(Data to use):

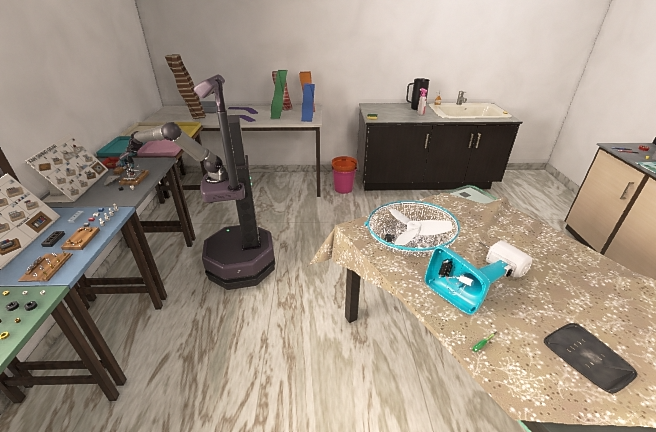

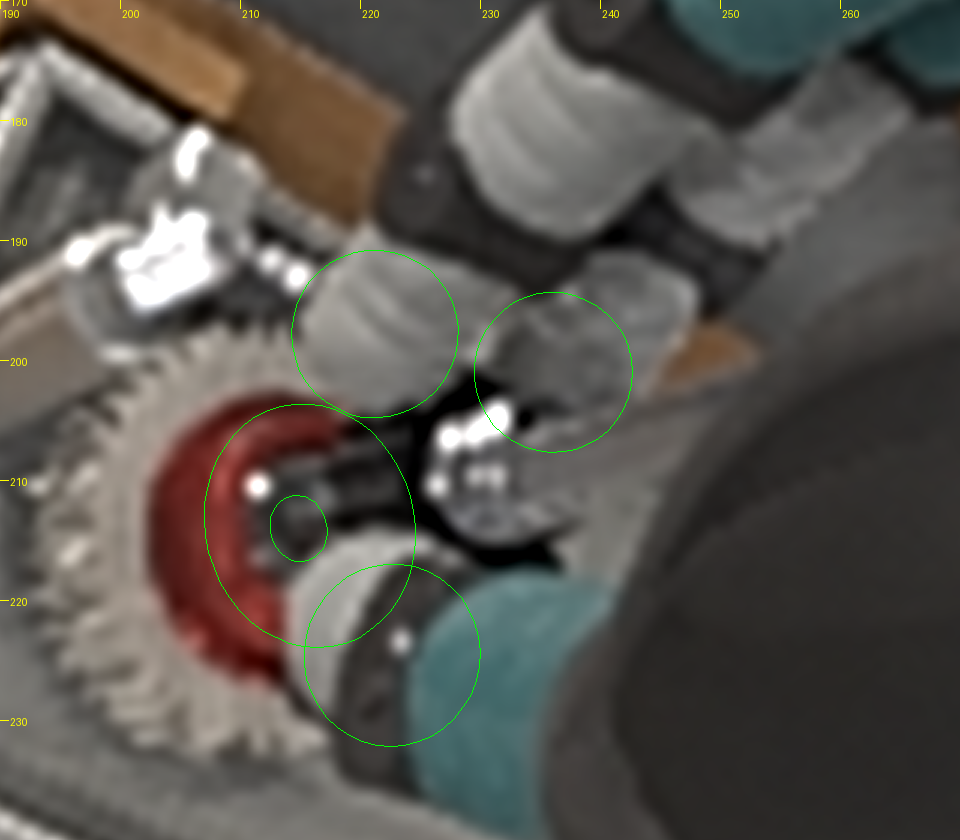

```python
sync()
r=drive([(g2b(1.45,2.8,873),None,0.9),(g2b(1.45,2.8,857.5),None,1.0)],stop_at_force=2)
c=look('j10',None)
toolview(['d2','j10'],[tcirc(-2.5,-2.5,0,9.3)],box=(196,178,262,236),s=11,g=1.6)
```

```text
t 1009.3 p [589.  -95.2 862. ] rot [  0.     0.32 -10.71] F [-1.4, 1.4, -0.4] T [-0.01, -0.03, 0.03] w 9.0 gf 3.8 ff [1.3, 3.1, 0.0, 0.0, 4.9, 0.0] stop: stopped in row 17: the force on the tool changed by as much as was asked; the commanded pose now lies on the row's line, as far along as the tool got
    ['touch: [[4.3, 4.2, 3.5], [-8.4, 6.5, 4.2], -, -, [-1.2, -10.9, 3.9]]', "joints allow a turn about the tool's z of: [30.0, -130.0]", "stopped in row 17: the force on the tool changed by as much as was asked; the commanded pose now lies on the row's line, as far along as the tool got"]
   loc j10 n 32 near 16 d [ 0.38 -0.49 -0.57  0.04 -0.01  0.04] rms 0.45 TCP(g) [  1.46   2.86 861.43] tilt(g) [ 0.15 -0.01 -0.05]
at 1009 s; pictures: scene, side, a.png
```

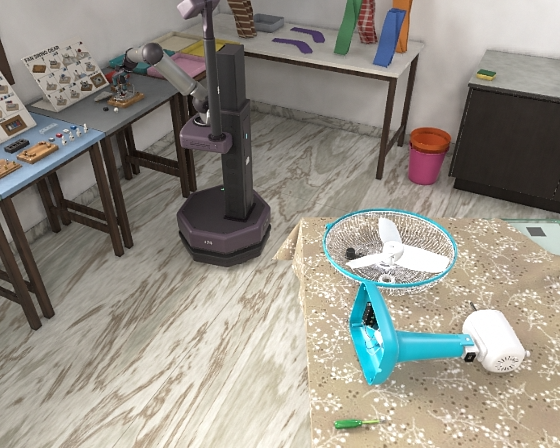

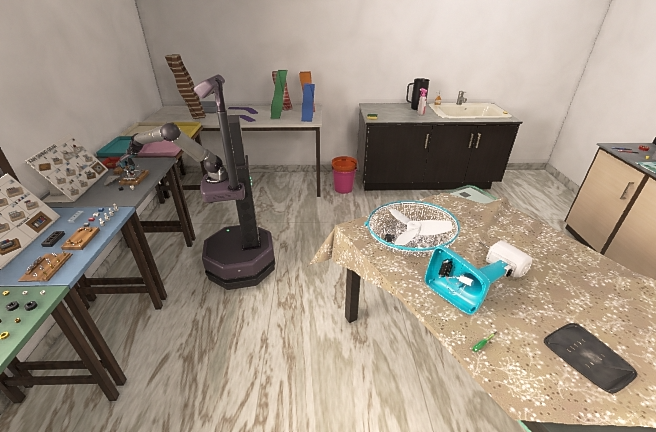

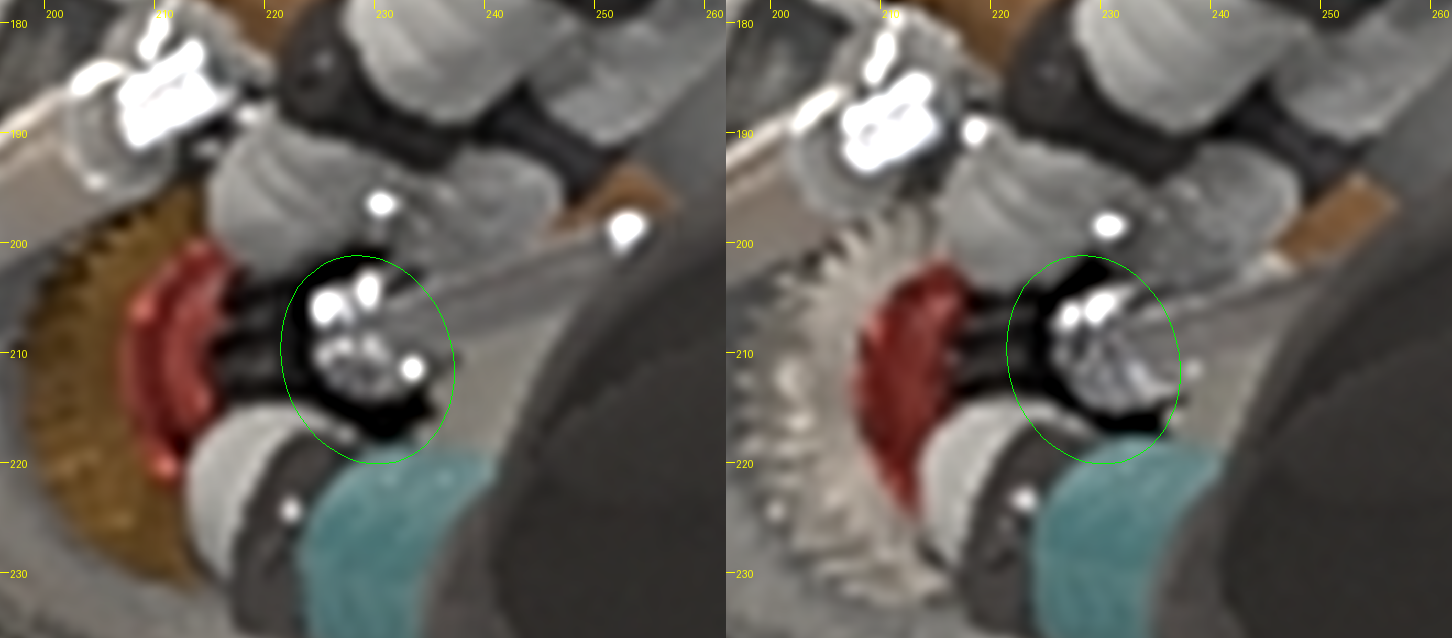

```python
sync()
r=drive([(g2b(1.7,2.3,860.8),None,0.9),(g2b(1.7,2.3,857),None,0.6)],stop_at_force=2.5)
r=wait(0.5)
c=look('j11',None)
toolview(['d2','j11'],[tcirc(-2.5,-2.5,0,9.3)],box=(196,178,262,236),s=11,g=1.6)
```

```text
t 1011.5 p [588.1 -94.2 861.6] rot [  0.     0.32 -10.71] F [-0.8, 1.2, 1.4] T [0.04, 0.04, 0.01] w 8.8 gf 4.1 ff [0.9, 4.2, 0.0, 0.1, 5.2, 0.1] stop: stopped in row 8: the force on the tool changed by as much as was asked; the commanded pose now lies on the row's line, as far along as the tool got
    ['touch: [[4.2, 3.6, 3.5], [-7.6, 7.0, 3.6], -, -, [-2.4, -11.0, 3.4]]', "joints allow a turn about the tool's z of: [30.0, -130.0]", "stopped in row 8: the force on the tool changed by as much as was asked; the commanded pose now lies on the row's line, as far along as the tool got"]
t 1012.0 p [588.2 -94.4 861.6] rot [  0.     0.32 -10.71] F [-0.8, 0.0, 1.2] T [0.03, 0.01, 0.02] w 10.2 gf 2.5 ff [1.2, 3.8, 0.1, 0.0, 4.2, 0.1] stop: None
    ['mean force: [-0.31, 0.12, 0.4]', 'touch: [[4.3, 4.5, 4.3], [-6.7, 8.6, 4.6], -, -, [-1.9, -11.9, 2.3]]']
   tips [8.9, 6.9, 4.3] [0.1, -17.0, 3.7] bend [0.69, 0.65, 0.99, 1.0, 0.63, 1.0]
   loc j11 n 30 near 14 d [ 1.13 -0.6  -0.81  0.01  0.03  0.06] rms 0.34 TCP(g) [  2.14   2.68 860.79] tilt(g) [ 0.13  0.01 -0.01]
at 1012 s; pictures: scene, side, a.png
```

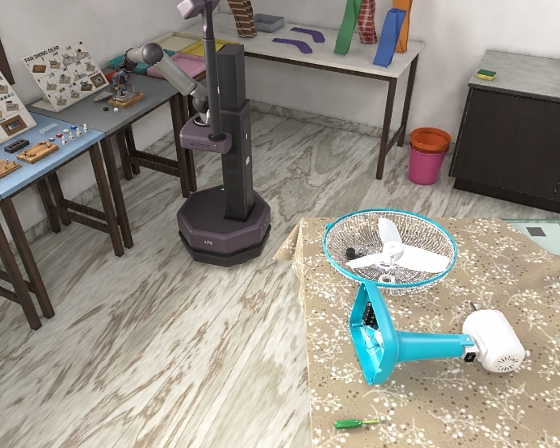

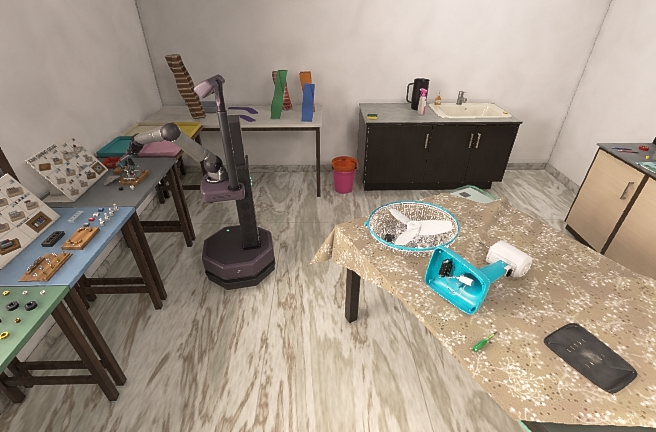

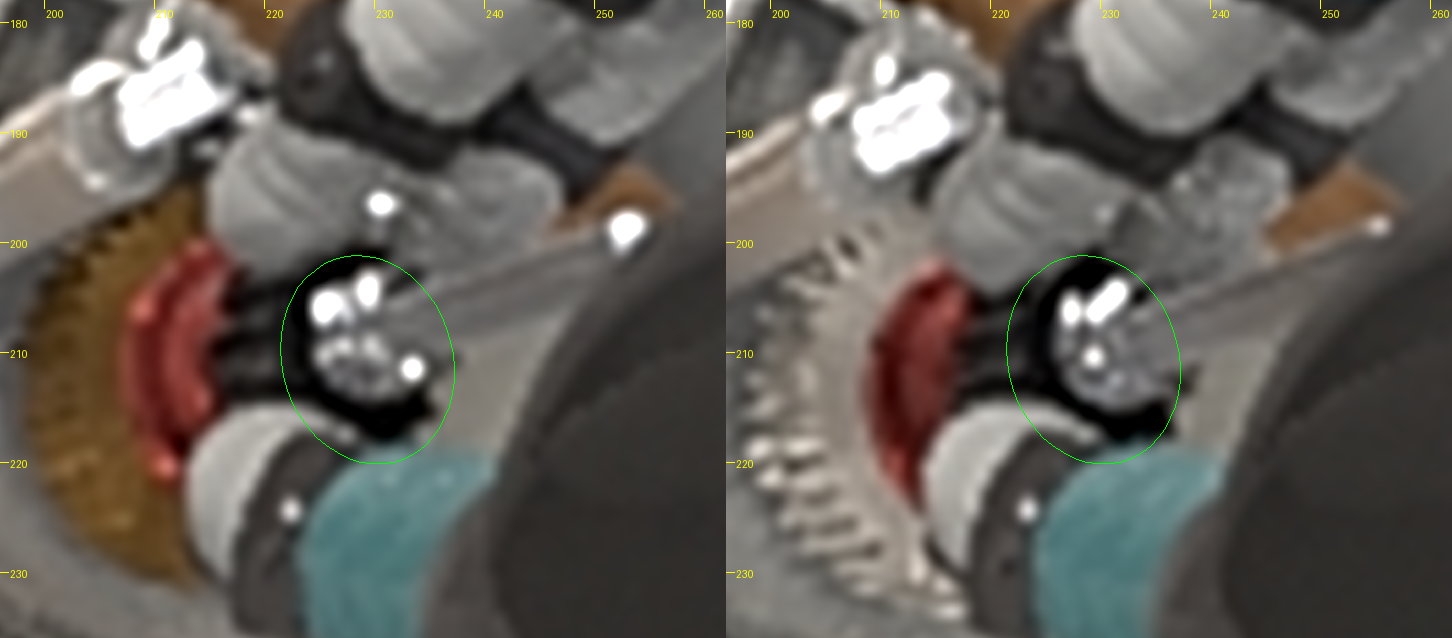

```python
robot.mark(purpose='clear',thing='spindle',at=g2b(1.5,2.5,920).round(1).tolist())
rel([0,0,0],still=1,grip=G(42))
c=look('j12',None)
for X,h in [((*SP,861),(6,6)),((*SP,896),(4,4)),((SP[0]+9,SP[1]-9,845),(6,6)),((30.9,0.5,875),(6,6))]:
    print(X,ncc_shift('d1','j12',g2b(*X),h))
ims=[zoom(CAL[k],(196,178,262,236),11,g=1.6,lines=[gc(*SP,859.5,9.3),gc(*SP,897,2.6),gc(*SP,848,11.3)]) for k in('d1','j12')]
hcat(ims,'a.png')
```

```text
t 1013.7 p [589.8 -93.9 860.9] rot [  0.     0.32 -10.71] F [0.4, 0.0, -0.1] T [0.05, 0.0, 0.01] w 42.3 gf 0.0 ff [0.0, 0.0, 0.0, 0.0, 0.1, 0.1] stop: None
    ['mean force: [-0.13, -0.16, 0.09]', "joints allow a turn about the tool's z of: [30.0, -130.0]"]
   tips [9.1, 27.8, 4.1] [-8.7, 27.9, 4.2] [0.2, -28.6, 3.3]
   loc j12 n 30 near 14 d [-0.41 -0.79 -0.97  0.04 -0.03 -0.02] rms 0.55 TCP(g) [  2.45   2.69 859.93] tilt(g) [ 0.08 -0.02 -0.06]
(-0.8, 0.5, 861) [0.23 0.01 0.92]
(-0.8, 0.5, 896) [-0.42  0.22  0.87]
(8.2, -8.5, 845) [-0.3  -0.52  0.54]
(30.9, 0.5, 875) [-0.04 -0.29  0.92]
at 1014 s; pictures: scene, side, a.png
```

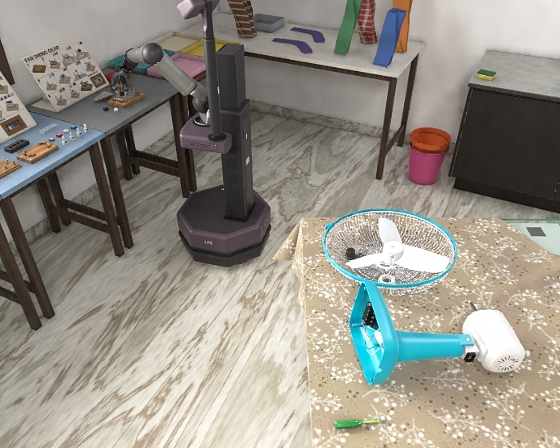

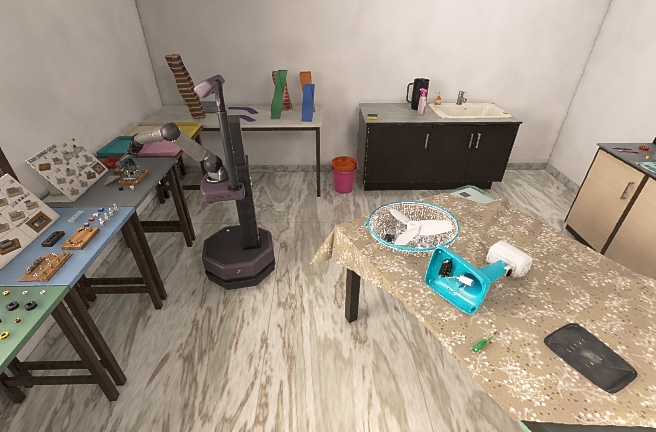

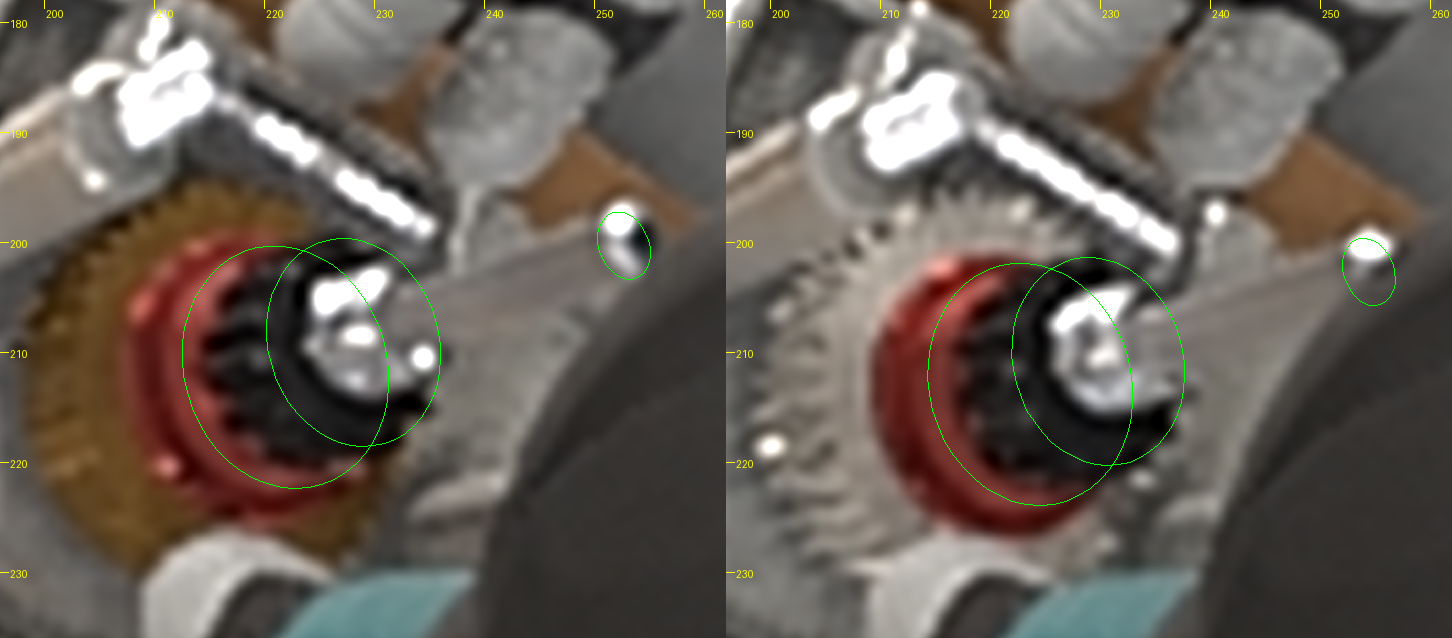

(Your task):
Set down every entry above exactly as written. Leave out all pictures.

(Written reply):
```python
sync()
r=drive([(g2b(1.45,2.8,873),None,0.9),(g2b(1.45,2.8,857.5),None,1.0)],stop_at_force=2)
c=look('j10',None)
toolview(['d2','j10'],[tcirc(-2.5,-2.5,0,9.3)],box=(196,178,262,236),s=11,g=1.6)
```

```text
t 1009.3 p [589.  -95.2 862. ] rot [  0.     0.32 -10.71] F [-1.4, 1.4, -0.4] T [-0.01, -0.03, 0.03] w 9.0 gf 3.8 ff [1.3, 3.1, 0.0, 0.0, 4.9, 0.0] stop: stopped in row 17: the force on the tool changed by as much as was asked; the commanded pose now lies on the row's line, as far along as the tool got
    ['touch: [[4.3, 4.2, 3.5], [-8.4, 6.5, 4.2], -, -, [-1.2, -10.9, 3.9]]', "joints allow a turn about the tool's z of: [30.0, -130.0]", "stopped in row 17: the force on the tool changed by as much as was asked; the commanded pose now lies on the row's line, as far along as the tool got"]
   loc j10 n 32 near 16 d [ 0.38 -0.49 -0.57  0.04 -0.01  0.04] rms 0.45 TCP(g) [  1.46   2.86 861.43] tilt(g) [ 0.15 -0.01 -0.05]
at 1009 s; pictures: scene, side, a.png
```




```python
sync()
r=drive([(g2b(1.7,2.3,860.8),None,0.9),(g2b(1.7,2.3,857),None,0.6)],stop_at_force=2.5)
r=wait(0.5)
c=look('j11',None)
toolview(['d2','j11'],[tcirc(-2.5,-2.5,0,9.3)],box=(196,178,262,236),s=11,g=1.6)
```

```text
t 1011.5 p [588.1 -94.2 861.6] rot [  0.     0.32 -10.71] F [-0.8, 1.2, 1.4] T [0.04, 0.04, 0.01] w 8.8 gf 4.1 ff [0.9, 4.2, 0.0, 0.1, 5.2, 0.1] stop: stopped in row 8: the force on the tool changed by as much as was asked; the commanded pose now lies on the row's line, as far along as the tool got
    ['touch: [[4.2, 3.6, 3.5], [-7.6, 7.0, 3.6], -, -, [-2.4, -11.0, 3.4]]', "joints allow a turn about the tool's z of: [30.0, -130.0]", "stopped in row 8: the force on the tool changed by as much as was asked; the commanded pose now lies on the row's line, as far along as the tool got"]
t 1012.0 p [588.2 -94.4 861.6] rot [  0.     0.32 -10.71] F [-0.8, 0.0, 1.2] T [0.03, 0.01, 0.02] w 10.2 gf 2.5 ff [1.2, 3.8, 0.1, 0.0, 4.2, 0.1] stop: None
    ['mean force: [-0.31, 0.12, 0.4]', 'touch: [[4.3, 4.5, 4.3], [-6.7, 8.6, 4.6], -, -, [-1.9, -11.9, 2.3]]']
   tips [8.9, 6.9, 4.3] [0.1, -17.0, 3.7] bend [0.69, 0.65, 0.99, 1.0, 0.63, 1.0]
   loc j11 n 30 near 14 d [ 1.13 -0.6  -0.81  0.01  0.03  0.06] rms 0.34 TCP(g) [  2.14   2.68 860.79] tilt(g) [ 0.13  0.01 -0.01]
at 1012 s; pictures: scene, side, a.png
```




```python
robot.mark(purpose='clear',thing='spindle',at=g2b(1.5,2.5,920).round(1).tolist())
rel([0,0,0],still=1,grip=G(42))
c=look('j12',None)
for X,h in [((*SP,861),(6,6)),((*SP,896),(4,4)),((SP[0]+9,SP[1]-9,845),(6,6)),((30.9,0.5,875),(6,6))]:
    print(X,ncc_shift('d1','j12',g2b(*X),h))
ims=[zoom(CAL[k],(196,178,262,236),11,g=1.6,lines=[gc(*SP,859.5,9.3),gc(*SP,897,2.6),gc(*SP,848,11.3)]) for k in('d1','j12')]
hcat(ims,'a.png')
```

```text
t 1013.7 p [589.8 -93.9 860.9] rot [  0.     0.32 -10.71] F [0.4, 0.0, -0.1] T [0.05, 0.0, 0.01] w 42.3 gf 0.0 ff [0.0, 0.0, 0.0, 0.0, 0.1, 0.1] stop: None
    ['mean force: [-0.13, -0.16, 0.09]', "joints allow a turn about the tool's z of: [30.0, -130.0]"]
   tips [9.1, 27.8, 4.1] [-8.7, 27.9, 4.2] [0.2, -28.6, 3.3]
   loc j12 n 30 near 14 d [-0.41 -0.79 -0.97  0.04 -0.03 -0.02] rms 0.55 TCP(g) [  2.45   2.69 859.93] tilt(g) [ 0.08 -0.02 -0.06]
(-0.8, 0.5, 861) [0.23 0.01 0.92]
(-0.8, 0.5, 896) [-0.42  0.22  0.87]
(8.2, -8.5, 845) [-0.3  -0.52  0.54]
(30.9, 0.5, 875) [-0.04 -0.29  0.92]
at 1014 s; pictures: scene, side, a.png
```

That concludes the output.